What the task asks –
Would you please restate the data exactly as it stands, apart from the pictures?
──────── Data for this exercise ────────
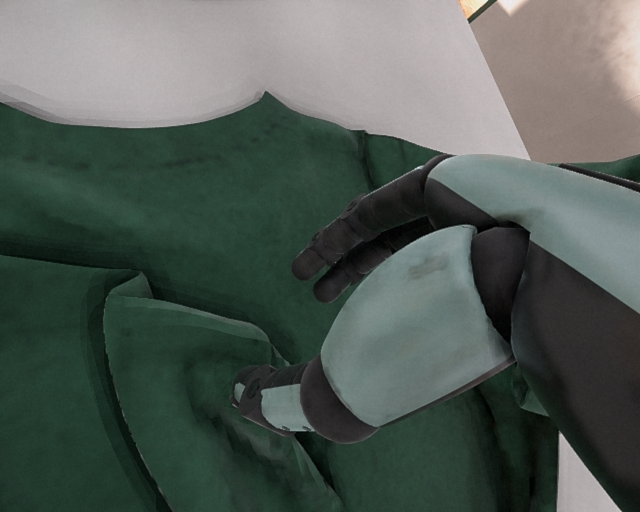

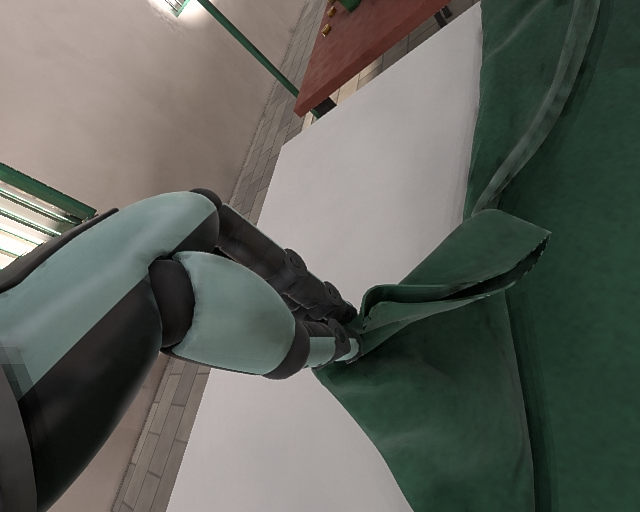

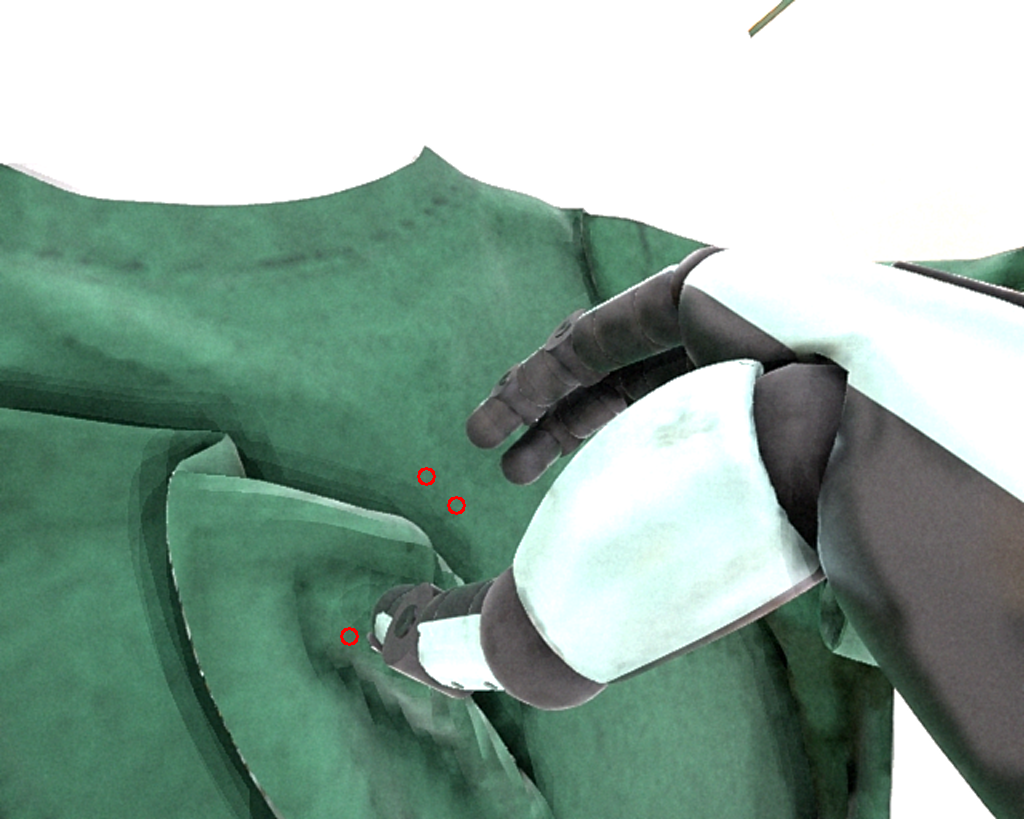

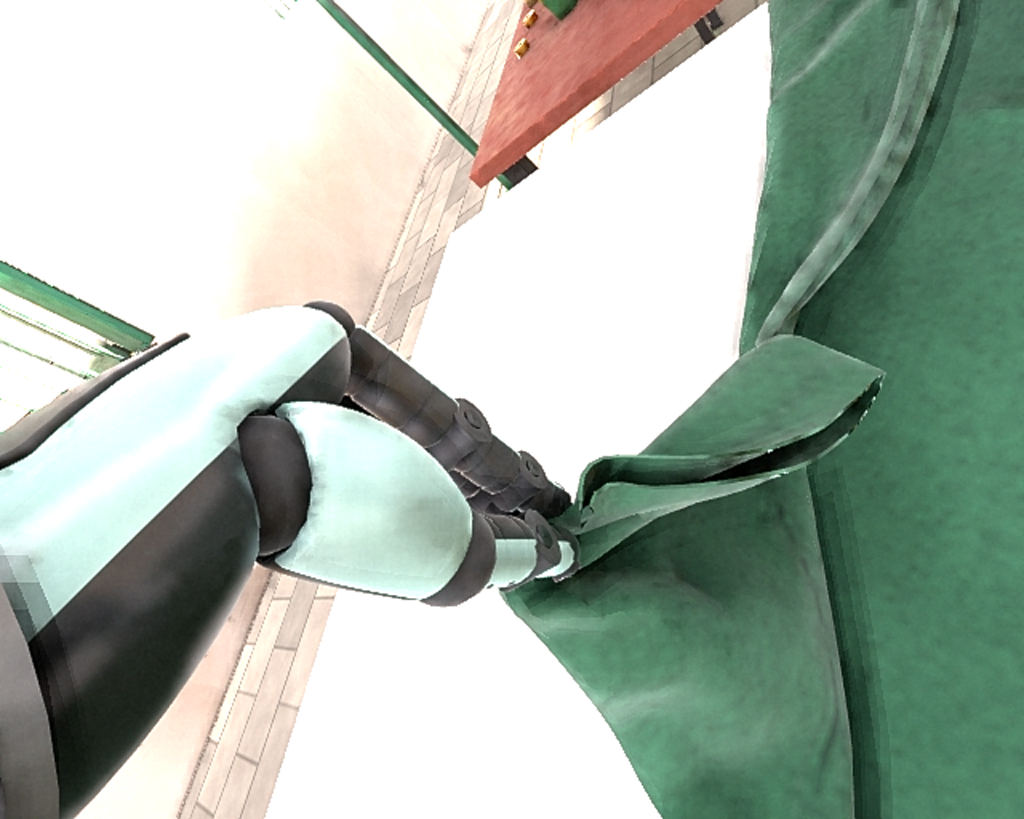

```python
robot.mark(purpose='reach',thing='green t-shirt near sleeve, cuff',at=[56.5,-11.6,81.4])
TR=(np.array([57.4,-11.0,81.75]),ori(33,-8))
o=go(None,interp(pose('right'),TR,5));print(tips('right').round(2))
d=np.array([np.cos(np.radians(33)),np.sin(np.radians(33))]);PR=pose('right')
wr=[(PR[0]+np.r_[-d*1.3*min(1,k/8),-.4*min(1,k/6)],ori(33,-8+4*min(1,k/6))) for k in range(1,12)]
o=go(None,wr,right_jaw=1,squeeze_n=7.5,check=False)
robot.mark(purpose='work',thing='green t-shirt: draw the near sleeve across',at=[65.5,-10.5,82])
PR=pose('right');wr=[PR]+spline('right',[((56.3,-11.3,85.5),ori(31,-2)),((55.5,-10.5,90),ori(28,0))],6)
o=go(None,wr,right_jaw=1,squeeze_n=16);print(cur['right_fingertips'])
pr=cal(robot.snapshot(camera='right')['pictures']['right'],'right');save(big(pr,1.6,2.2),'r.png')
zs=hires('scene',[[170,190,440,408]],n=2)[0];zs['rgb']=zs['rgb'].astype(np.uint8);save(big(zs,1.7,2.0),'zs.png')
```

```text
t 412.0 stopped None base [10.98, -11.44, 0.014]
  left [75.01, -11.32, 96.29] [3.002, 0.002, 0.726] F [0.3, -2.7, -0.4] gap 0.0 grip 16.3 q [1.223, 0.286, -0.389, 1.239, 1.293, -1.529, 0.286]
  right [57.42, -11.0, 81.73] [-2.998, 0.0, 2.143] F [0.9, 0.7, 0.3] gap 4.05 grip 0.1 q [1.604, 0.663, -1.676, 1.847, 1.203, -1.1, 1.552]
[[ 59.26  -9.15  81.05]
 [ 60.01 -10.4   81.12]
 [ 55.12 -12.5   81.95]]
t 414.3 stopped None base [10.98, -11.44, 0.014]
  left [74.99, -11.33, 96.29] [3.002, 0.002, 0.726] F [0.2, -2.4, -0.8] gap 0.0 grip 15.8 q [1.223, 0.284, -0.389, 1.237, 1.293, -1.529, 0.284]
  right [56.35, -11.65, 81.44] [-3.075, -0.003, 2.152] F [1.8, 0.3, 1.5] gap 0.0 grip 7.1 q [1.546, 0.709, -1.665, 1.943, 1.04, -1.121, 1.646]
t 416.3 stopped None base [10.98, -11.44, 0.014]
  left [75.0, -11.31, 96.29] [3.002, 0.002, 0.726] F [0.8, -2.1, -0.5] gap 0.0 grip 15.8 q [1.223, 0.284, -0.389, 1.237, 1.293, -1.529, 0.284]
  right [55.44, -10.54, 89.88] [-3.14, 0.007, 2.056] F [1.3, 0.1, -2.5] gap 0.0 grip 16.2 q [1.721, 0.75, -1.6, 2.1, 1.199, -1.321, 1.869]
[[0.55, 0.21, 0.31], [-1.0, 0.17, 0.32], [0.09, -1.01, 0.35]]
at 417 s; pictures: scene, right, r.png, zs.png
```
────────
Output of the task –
```python
robot.mark(purpose='reach',thing='green t-shirt near sleeve, cuff',at=[56.5,-11.6,81.4])
TR=(np.array([57.4,-11.0,81.75]),ori(33,-8))
o=go(None,interp(pose('right'),TR,5));print(tips('right').round(2))
d=np.array([np.cos(np.radians(33)),np.sin(np.radians(33))]);PR=pose('right')
wr=[(PR[0]+np.r_[-d*1.3*min(1,k/8),-.4*min(1,k/6)],ori(33,-8+4*min(1,k/6))) for k in range(1,12)]
o=go(None,wr,right_jaw=1,squeeze_n=7.5,check=False)
robot.mark(purpose='work',thing='green t-shirt: draw the near sleeve across',at=[65.5,-10.5,82])
PR=pose('right');wr=[PR]+spline('right',[((56.3,-11.3,85.5),ori(31,-2)),((55.5,-10.5,90),ori(28,0))],6)
o=go(None,wr,right_jaw=1,squeeze_n=16);print(cur['right_fingertips'])
pr=cal(robot.snapshot(camera='right')['pictures']['right'],'right');save(big(pr,1.6,2.2),'r.png')
zs=hires('scene',[[170,190,440,408]],n=2)[0];zs['rgb']=zs['rgb'].astype(np.uint8);save(big(zs,1.7,2.0),'zs.png')
```

```text
t 412.0 stopped None base [10.98, -11.44, 0.014]
  left [75.01, -11.32, 96.29] [3.002, 0.002, 0.726] F [0.3, -2.7, -0.4] gap 0.0 grip 16.3 q [1.223, 0.286, -0.389, 1.239, 1.293, -1.529, 0.286]
  right [57.42, -11.0, 81.73] [-2.998, 0.0, 2.143] F [0.9, 0.7, 0.3] gap 4.05 grip 0.1 q [1.604, 0.663, -1.676, 1.847, 1.203, -1.1, 1.552]
[[ 59.26  -9.15  81.05]
 [ 60.01 -10.4   81.12]
 [ 55.12 -12.5   81.95]]
t 414.3 stopped None base [10.98, -11.44, 0.014]
  left [74.99, -11.33, 96.29] [3.002, 0.002, 0.726] F [0.2, -2.4, -0.8] gap 0.0 grip 15.8 q [1.223, 0.284, -0.389, 1.237, 1.293, -1.529, 0.284]
  right [56.35, -11.65, 81.44] [-3.075, -0.003, 2.152] F [1.8, 0.3, 1.5] gap 0.0 grip 7.1 q [1.546, 0.709, -1.665, 1.943, 1.04, -1.121, 1.646]
t 416.3 stopped None base [10.98, -11.44, 0.014]
  left [75.0, -11.31, 96.29] [3.002, 0.002, 0.726] F [0.8, -2.1, -0.5] gap 0.0 grip 15.8 q [1.223, 0.284, -0.389, 1.237, 1.293, -1.529, 0.284]
  right [55.44, -10.54, 89.88] [-3.14, 0.007, 2.056] F [1.3, 0.1, -2.5] gap 0.0 grip 16.2 q [1.721, 0.75, -1.6, 2.1, 1.199, -1.321, 1.869]
[[0.55, 0.21, 0.31], [-1.0, 0.17, 0.32], [0.09, -1.01, 0.35]]
at 417 s; pictures: scene, right, r.png, zs.png
```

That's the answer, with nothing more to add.